You have to help the body experience safety again. You get to do this within your own body and within the dynamic of your partnership.
The Impact on Intimacy
Unresolved attachment activation slowly changes how partners relate. The anxious partner may begin monitoring the relationship instead of enjoying it. This perpetuates the avoidant partner to want more distance as they feel their partner’s “hovering” energy. The withdrawing partner may begin avoiding emotional conversations altogether. This perpetuates the anxious partner to want to talk and fix the uncomfortable energy between them even more.
Physical intimacy often changes too. Anxiety makes closeness feel fragile with amplified vulnerability. Withdrawal makes closeness feel pressured, almost needing it to be scheduled. What began as a protective response becomes emotional distance, physical distance, energetic distance.
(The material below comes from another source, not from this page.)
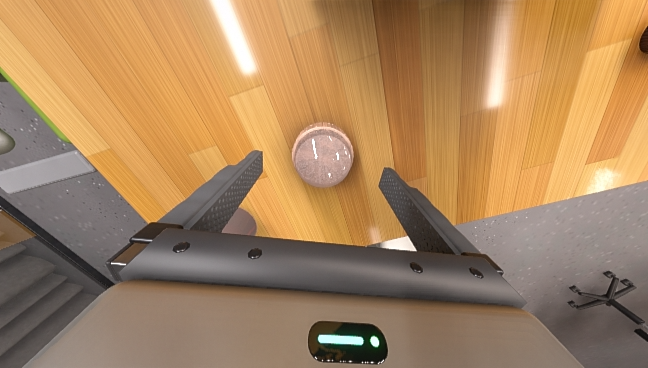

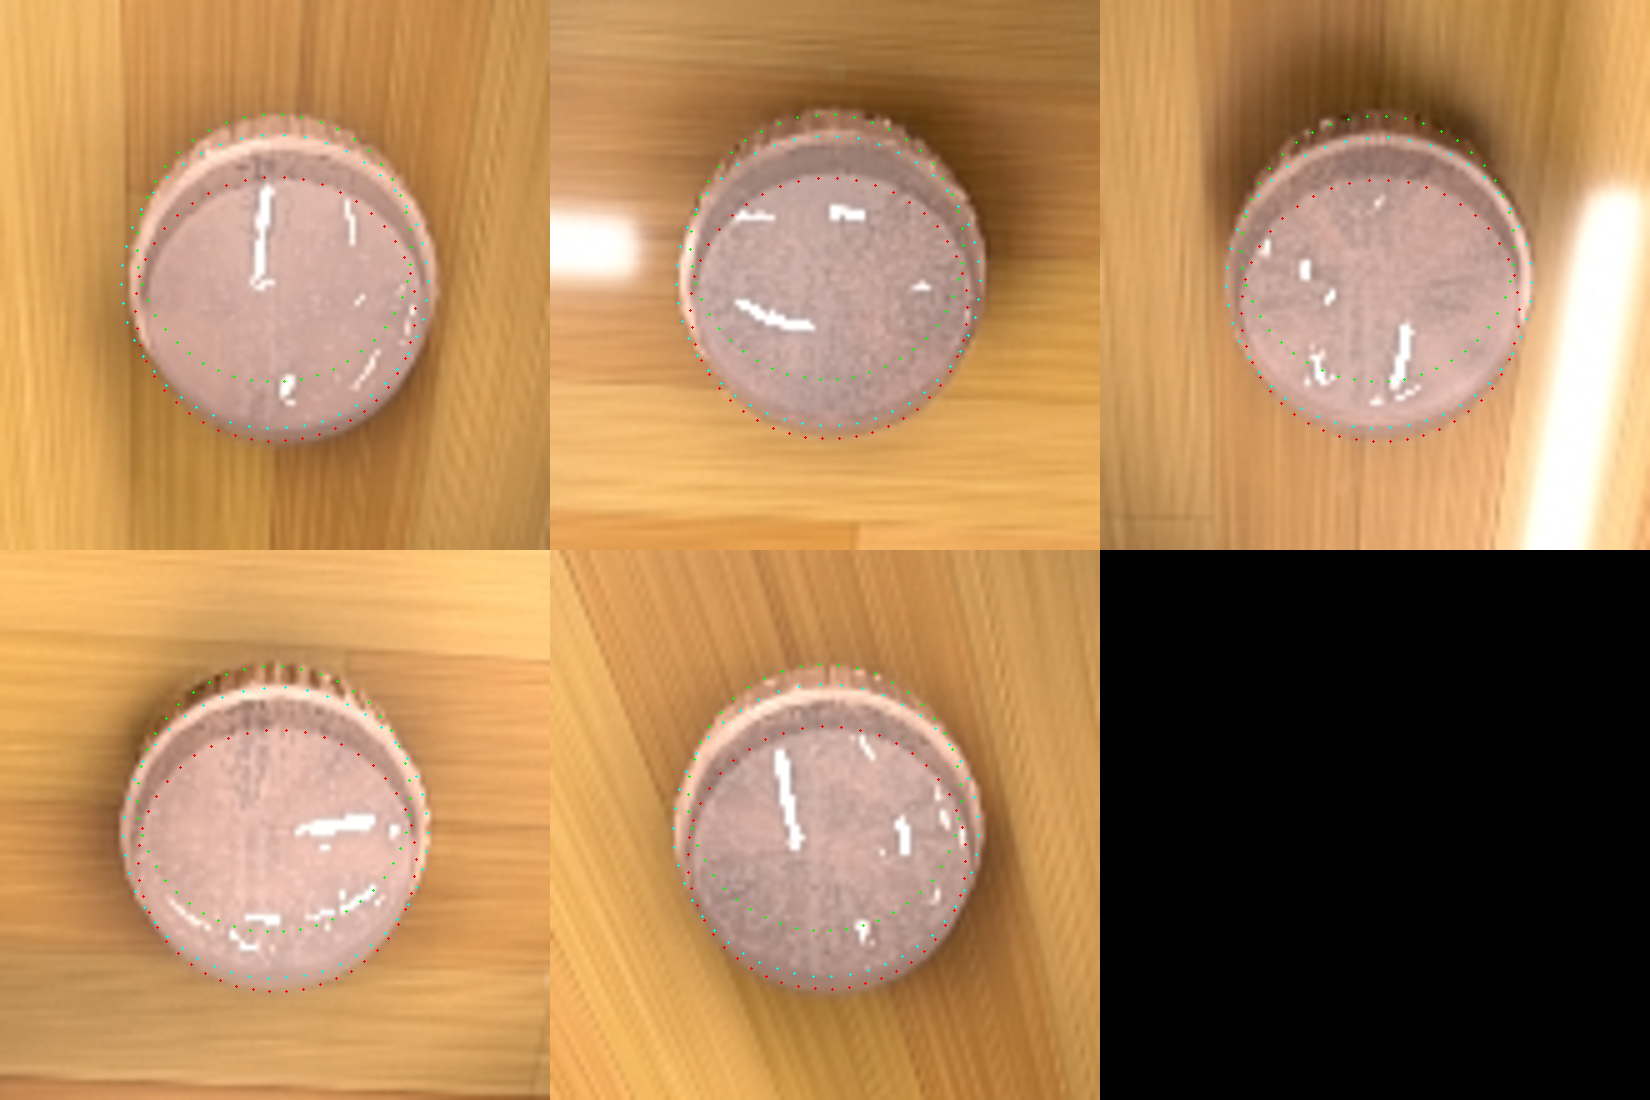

Couples often believe their problem is communication. More often, it is nervous system safety.
Polyvagal Theory and the Fear of Disconnection
Dr. Stephen Porges is the creator of polyvagal theory. In this theory, to keep it brief, he identifies that there are three nervous system states:
Ventral vagal (safe & connected)
Sympathetic (fight/flight activation)
Dorsal vagal (shutdown/collapse)
Polyvagal theory talks alot about the “window of tolerance,” which is the optimal state that the system can be in where it is not in hyper-arousal in high or hypo-arousal in shut down, but it hovering in the middle — awake, aware and present. Trauma narrows the window of tolerance and regulation techniques shift the nervous system back into a ventral state where the window of tolerance can be widened and more “spacious,” one could say.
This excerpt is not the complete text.